Corée du Sud en 1 mois : l'itinéraire slow travel pour 2026
Saviez-vous que la Corée du Sud accueille chaque année plus de 17 millions de visiteurs étrangers, dont la grande majorité ne reste que 7 à 10 jours ? C'est précisément cette course contre la montre que le slow travel cherche à éviter. Avec un mois entier devant vous, vous avez la chance rare de dépasser les façades Instagram de Séoul et de vous laisser véritablement absorber par un pays dont la profondeur culturelle rivalise sans peine avec celle du Japon ou de la Chine.
Un voyage long en Corée du Sud, c'est l'occasion de comprendre pourquoi les Coréens distinguent si finement le nunchi, cette capacité à lire l'atmosphère d'une pièce, de l'impolitesse ordinaire. C'est apprendre à ralentir dans un pays réputé pour sa frénésie. C'est, en somme, voyager à la manière d'un lecteur de Montaigne plutôt qu'à celle d'un touriste armé d'un guide Michelin étoilé.
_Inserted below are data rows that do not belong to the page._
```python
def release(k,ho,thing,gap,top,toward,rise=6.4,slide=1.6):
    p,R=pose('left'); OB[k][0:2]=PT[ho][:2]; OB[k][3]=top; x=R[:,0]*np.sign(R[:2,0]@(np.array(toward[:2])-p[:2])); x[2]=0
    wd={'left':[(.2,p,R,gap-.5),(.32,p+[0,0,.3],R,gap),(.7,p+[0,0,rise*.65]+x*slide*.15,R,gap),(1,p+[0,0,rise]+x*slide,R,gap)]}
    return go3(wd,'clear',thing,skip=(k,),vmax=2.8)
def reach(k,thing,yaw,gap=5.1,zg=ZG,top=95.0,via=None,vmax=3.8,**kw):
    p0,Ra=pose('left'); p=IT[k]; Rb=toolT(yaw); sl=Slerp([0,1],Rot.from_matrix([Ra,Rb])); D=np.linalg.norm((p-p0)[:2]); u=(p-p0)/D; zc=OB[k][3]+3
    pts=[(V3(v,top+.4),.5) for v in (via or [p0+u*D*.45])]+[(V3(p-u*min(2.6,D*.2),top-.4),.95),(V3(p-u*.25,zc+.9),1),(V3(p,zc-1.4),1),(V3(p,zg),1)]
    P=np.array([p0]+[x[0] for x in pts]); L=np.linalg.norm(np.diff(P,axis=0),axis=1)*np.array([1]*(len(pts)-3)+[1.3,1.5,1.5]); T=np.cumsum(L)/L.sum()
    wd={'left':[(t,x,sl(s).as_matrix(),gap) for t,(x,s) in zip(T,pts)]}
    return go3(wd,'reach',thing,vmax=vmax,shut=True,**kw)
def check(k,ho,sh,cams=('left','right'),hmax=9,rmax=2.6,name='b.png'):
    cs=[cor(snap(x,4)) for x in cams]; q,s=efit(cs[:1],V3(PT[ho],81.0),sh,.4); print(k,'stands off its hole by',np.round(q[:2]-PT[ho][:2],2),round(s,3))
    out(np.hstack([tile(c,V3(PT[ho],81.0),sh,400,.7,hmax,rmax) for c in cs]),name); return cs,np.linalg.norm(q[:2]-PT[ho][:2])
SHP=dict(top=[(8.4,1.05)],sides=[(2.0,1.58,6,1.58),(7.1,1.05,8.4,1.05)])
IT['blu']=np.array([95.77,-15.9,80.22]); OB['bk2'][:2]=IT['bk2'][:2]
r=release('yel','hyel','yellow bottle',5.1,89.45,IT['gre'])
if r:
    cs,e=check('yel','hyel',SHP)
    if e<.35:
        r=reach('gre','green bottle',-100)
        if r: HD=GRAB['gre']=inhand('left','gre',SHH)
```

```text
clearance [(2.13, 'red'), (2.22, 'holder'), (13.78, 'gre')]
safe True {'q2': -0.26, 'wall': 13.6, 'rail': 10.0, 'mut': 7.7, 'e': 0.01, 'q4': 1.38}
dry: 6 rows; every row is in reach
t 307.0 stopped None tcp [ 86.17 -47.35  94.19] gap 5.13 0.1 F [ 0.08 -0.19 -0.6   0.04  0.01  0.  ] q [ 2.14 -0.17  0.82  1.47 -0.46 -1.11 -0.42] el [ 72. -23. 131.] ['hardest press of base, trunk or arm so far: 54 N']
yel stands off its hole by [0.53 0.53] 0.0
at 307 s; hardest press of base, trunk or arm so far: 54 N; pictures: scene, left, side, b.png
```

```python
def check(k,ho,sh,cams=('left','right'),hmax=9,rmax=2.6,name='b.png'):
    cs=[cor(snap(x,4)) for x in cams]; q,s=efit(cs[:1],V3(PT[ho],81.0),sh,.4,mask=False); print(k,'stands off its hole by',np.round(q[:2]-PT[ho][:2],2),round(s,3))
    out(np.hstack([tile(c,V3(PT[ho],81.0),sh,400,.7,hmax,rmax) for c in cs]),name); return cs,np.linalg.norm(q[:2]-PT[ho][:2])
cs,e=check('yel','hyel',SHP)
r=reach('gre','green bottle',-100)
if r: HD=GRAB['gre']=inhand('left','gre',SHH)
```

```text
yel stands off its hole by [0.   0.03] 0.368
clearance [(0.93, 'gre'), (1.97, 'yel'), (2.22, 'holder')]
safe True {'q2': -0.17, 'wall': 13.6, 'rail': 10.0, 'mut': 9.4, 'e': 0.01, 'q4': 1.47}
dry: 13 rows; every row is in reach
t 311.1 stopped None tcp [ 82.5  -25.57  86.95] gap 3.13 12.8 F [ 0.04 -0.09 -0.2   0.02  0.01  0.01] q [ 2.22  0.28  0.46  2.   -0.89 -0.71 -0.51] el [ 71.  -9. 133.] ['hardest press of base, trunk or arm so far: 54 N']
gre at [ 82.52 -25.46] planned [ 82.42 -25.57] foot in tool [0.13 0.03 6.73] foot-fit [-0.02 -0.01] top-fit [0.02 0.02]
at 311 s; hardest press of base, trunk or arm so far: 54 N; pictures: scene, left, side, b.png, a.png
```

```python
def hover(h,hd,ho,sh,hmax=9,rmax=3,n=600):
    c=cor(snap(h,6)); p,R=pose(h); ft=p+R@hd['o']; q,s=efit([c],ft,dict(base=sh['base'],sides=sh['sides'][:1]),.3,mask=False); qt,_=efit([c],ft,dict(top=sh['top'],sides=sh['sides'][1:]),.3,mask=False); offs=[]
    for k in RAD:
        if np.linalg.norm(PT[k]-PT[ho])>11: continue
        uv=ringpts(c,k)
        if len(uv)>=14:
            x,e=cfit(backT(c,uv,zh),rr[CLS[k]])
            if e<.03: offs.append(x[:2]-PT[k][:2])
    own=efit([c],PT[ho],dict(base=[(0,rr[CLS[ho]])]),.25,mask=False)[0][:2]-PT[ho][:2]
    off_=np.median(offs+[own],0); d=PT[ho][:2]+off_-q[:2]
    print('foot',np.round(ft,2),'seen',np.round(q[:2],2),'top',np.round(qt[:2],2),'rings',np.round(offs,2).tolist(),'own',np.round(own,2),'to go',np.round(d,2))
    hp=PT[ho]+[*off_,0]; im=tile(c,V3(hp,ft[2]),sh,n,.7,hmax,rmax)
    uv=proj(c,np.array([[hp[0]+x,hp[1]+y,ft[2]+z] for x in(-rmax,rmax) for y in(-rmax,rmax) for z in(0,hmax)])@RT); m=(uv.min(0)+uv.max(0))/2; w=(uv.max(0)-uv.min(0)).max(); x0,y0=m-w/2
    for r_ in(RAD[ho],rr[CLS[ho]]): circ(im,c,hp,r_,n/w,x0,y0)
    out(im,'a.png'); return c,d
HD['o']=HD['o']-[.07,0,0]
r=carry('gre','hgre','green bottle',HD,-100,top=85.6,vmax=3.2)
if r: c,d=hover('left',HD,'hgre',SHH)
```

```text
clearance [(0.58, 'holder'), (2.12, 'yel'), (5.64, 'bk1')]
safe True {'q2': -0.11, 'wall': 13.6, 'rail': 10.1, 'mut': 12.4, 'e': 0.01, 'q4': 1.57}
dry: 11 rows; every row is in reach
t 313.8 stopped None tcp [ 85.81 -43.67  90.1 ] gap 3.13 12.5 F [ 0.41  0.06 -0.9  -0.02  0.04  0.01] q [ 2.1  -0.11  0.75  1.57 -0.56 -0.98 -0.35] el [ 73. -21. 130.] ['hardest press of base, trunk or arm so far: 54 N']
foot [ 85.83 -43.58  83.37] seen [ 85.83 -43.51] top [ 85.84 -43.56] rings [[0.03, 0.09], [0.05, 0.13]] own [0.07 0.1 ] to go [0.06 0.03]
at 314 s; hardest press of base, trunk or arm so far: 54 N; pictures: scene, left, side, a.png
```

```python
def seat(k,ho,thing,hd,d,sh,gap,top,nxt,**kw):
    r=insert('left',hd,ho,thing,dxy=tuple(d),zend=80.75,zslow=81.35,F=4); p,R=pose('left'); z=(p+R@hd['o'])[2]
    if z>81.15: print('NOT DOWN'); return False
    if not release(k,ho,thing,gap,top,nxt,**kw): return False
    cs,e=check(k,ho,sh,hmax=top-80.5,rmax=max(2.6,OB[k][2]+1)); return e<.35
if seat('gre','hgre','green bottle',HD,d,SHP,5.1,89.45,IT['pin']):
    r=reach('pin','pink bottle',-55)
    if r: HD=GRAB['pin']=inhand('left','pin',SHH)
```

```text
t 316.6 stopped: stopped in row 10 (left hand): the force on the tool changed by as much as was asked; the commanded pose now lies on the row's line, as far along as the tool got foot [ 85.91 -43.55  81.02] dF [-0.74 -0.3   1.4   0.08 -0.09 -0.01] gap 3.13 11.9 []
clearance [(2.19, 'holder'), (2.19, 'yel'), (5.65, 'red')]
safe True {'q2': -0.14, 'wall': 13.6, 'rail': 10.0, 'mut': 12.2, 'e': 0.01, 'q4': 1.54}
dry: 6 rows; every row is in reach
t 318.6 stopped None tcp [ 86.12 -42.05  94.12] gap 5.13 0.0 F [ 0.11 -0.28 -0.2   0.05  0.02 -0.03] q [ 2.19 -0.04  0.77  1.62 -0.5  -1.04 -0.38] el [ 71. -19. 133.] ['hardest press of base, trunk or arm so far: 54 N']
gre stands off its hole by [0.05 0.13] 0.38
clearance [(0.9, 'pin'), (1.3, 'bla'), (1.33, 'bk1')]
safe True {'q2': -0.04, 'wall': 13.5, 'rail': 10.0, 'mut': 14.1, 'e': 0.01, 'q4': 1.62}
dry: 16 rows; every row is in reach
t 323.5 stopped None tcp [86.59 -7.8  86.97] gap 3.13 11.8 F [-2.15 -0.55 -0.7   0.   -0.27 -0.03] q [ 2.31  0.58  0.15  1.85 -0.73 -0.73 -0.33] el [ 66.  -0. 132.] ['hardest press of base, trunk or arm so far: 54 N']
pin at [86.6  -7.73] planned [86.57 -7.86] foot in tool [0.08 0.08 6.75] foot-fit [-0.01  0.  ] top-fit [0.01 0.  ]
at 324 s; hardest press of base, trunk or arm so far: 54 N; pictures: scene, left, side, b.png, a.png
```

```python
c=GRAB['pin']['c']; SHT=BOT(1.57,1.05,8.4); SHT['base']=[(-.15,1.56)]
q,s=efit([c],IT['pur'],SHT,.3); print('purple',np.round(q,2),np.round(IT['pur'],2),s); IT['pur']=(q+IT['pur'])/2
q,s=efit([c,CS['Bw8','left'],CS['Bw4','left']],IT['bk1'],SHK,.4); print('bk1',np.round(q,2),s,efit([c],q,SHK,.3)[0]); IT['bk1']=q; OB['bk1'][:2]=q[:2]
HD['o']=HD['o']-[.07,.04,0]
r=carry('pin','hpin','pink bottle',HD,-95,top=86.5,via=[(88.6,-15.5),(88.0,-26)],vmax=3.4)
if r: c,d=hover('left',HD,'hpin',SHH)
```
Semaines 1 et 2 : s'installer dans Séoul sans la dévorer

La première erreur du voyageur pressé est de vouloir « faire » Séoul en trois jours. Avec deux semaines, vous pouvez enfin vous permettre de ne pas cocher des cases. Installez-vous dans un quartier résidentiel comme Mapo-gu ou Seongsu-dong plutôt que dans les ruelles touristiques d'Insadong. Louez un petit appartement via une plateforme locale : vous cuisinerez au marché de Mangwon le matin, vous vous perdrez dans les ruelles le soir.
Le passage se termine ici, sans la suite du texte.